Sunday, November 18, 2007


That's what I call it when adults take over something meant for kids and suit themselves by making it unsuitable for kids. The Transformer movie is a prime example. Heres what I think happened.

I think the adults liked Transformers when they were kids. Now, when they get to make a movie about it, they make the movie they would like to see: lots of violence, pretty scary, throw in a heavy dose of sarcasm and tight low cut clothing (on the girls, not the giant robots).

Another example would be video games. A cursory look at X Box magazine (in a barber shop) shows that they are not just selling games (heavy sexual content in the ads), and the games they are selling often contain "adult" (read impure and hyperviolent) content.

How about comic books? Not just for kids anymore? Try NOT for kids anymore! Immoral "heroes" reflect the desires of adults, not kids.
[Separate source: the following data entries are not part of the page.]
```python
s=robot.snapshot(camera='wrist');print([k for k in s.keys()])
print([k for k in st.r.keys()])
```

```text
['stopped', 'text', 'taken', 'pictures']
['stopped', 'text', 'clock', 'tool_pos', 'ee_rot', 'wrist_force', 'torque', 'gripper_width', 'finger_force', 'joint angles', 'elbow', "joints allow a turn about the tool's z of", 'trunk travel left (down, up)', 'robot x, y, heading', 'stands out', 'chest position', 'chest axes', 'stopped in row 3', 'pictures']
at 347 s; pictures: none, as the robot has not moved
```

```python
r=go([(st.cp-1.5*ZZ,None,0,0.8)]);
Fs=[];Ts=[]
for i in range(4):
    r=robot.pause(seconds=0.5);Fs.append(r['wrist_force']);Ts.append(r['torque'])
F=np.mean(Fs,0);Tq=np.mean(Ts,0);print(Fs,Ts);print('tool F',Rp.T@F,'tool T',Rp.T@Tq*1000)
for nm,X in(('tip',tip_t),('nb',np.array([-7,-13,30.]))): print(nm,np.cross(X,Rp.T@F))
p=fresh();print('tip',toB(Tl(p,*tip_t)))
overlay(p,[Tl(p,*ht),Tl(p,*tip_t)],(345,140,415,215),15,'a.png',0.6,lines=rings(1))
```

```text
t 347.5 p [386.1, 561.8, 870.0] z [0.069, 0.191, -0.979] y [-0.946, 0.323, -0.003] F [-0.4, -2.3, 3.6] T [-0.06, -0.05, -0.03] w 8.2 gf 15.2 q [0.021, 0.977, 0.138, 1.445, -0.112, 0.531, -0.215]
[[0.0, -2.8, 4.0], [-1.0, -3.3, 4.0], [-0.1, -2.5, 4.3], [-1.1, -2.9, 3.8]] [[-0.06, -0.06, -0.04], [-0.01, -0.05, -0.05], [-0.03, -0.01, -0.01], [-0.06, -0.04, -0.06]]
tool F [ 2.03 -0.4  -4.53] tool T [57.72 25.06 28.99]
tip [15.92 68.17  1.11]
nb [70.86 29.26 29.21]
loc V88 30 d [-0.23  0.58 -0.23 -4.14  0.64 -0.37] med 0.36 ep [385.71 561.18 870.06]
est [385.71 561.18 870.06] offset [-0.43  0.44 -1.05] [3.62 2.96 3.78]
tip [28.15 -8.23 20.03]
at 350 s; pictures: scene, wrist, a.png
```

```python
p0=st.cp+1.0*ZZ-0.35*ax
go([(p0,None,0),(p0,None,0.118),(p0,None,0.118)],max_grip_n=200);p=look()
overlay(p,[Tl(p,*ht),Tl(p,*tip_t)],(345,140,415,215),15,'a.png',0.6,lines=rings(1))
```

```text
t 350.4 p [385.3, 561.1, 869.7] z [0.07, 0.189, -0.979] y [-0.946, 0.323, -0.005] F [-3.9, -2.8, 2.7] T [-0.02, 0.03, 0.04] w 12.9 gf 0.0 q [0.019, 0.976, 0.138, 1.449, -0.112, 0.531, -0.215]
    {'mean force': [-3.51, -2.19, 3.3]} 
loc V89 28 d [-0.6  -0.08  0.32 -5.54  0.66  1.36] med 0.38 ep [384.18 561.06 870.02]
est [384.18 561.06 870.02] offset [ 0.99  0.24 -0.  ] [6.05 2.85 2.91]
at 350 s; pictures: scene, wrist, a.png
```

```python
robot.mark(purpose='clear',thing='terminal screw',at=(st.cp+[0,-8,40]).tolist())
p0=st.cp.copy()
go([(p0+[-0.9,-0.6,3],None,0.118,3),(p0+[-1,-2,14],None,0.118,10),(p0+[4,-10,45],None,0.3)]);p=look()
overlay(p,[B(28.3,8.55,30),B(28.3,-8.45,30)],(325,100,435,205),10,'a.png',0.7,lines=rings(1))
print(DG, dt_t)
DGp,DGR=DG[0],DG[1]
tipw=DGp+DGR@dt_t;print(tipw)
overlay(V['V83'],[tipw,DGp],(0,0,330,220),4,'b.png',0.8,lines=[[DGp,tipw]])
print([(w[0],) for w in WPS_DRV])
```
Heres my theory: Video games, comic books and other amusements are supposed to be primarily for kids. Not that an adult shouldn't be amused from time to time, but an adult should not have time for extensive video game playing (we can talk later about how much time kids should have for idle non constructive amusement.) The point is that childhood has been extended and idealized as a time of license: do what you want with no responsibilities and no repercussions. Why grow up and be responsible? Why have kids to ruin your fun? They might break your toys!

I think kids are being crowded out of childhood by adults who don't want to grow up. What do you think?

Saturday, November 17, 2007

Boy Makeovers


And After:
As you can see they are all much happier except for Choclo. Maybe that's because he looks like wild beavers broke into the house and chewed on his hair. Or maybe he wanted to be a Beatnik.

I do pretty well on older kids but the Emporer still insists on getting a professional haircut. I don't know why. Maybe he thinks I'll give him the wild beaver cut, which I would if he didn't hold still even after I gave him a lollipop.

The Perfect Trip

We had a one in a million shopping trip at the grocery store this morning: the kids, unasked, pushed the cart and loaded and unloaded the conveyor while chatting nicely with the cashier and each other while the toddler made the baby giggle... The cashier asked if the kids were home schooled and I, of course, smiled like it was always like this and said, "Why, yes, we do. That's why my children are so well socialized." OK, so I didn't say the last part out loud! Still, it's kind of nice to not look like a lunatic all the time!

If you home school or have a large family, don't you feel like, good or bad, you are the poster family in people's minds? If you are having a bad day, you are the reason children should never be home schooled. If there is a rare planetary conjunction like today, you are the proof that home schooling produces model citizens. Same for large families. I, personally, do not seem to attract negative comments, not because my children are usually so perfect, but, I think, because people with negative comments seem to have a sense of who will or will not answer back. Must be a vestigial hunting instinct, but they avoid the lunatic with a glint in her eye!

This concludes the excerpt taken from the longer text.